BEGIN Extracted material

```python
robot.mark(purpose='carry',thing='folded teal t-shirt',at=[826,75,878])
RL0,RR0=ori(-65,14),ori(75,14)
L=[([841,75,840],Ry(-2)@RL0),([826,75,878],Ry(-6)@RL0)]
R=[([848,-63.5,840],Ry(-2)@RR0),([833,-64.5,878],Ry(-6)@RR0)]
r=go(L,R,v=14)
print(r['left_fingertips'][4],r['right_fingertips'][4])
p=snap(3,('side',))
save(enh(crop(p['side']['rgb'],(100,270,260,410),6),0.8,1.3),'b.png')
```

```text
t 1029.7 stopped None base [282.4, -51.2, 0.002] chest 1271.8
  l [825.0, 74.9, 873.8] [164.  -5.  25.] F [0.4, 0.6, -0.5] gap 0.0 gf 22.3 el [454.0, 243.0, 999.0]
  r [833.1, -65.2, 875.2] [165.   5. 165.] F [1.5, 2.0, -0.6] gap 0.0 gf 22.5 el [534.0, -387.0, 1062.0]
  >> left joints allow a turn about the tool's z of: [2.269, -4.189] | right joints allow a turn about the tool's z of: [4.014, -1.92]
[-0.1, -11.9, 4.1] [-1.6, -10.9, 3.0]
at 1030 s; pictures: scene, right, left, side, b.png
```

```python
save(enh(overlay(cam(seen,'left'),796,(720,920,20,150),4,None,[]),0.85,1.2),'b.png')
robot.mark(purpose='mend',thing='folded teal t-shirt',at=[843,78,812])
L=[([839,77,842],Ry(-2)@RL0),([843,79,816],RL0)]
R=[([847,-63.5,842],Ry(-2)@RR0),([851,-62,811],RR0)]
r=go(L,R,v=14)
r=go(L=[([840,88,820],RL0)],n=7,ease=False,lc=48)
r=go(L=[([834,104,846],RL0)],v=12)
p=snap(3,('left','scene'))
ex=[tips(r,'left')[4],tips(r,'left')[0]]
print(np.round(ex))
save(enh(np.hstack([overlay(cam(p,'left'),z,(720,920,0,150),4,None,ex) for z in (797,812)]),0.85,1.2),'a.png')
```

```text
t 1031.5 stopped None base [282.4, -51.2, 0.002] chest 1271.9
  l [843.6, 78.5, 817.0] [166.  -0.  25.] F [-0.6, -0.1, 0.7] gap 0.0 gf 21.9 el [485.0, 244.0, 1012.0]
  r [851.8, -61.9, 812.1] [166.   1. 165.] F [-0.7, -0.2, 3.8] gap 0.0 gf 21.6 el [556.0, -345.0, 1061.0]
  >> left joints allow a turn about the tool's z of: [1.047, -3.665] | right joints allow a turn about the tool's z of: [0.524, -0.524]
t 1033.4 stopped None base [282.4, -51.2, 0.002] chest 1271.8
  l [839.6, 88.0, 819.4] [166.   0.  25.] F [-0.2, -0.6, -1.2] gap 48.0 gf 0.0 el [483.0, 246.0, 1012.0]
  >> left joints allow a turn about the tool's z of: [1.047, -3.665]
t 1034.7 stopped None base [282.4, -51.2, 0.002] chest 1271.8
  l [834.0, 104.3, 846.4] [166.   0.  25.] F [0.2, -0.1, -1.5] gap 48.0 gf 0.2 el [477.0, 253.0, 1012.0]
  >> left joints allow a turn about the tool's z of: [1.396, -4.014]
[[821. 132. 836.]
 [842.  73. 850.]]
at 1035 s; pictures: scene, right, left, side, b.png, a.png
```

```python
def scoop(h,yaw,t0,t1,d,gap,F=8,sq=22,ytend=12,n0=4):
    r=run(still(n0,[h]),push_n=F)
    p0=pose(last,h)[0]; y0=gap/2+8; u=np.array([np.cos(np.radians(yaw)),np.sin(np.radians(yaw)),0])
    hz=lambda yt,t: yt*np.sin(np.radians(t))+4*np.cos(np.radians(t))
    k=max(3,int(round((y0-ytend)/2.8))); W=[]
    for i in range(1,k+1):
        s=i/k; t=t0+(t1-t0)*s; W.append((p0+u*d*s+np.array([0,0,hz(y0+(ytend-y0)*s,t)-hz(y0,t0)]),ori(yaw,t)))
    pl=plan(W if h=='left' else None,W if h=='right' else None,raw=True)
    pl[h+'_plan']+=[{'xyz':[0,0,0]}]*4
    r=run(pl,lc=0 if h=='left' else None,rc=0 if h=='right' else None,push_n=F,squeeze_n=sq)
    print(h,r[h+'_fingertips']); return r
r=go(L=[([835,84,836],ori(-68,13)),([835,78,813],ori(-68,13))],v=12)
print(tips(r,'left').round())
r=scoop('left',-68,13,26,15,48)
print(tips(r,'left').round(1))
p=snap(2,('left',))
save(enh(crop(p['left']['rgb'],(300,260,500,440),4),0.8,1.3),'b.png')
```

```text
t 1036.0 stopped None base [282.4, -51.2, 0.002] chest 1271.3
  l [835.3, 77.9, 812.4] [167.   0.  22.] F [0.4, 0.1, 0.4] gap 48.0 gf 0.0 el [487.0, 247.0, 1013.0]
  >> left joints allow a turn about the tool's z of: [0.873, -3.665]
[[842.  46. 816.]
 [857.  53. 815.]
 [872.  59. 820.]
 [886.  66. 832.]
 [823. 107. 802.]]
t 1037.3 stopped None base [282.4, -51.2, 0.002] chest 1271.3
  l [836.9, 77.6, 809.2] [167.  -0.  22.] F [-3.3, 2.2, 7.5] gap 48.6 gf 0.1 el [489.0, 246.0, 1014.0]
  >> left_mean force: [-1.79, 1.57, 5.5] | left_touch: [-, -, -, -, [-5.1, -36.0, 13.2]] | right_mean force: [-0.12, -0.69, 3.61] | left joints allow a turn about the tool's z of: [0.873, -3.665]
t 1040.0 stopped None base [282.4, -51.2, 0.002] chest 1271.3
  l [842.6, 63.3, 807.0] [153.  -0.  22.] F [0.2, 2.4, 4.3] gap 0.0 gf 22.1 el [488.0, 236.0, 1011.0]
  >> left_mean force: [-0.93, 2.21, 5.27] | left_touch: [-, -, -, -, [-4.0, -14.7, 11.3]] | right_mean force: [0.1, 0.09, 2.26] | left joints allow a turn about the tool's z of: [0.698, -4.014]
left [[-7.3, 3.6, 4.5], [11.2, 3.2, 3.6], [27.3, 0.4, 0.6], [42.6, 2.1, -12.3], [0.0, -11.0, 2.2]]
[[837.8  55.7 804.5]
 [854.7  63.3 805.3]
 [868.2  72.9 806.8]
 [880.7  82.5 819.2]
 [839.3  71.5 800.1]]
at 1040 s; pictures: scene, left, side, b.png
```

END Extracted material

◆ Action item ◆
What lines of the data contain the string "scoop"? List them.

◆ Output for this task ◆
def scoop(h,yaw,t0,t1,d,gap,F=8,sq=22,ytend=12,n0=4):
r=scoop('left',-68,13,26,15,48)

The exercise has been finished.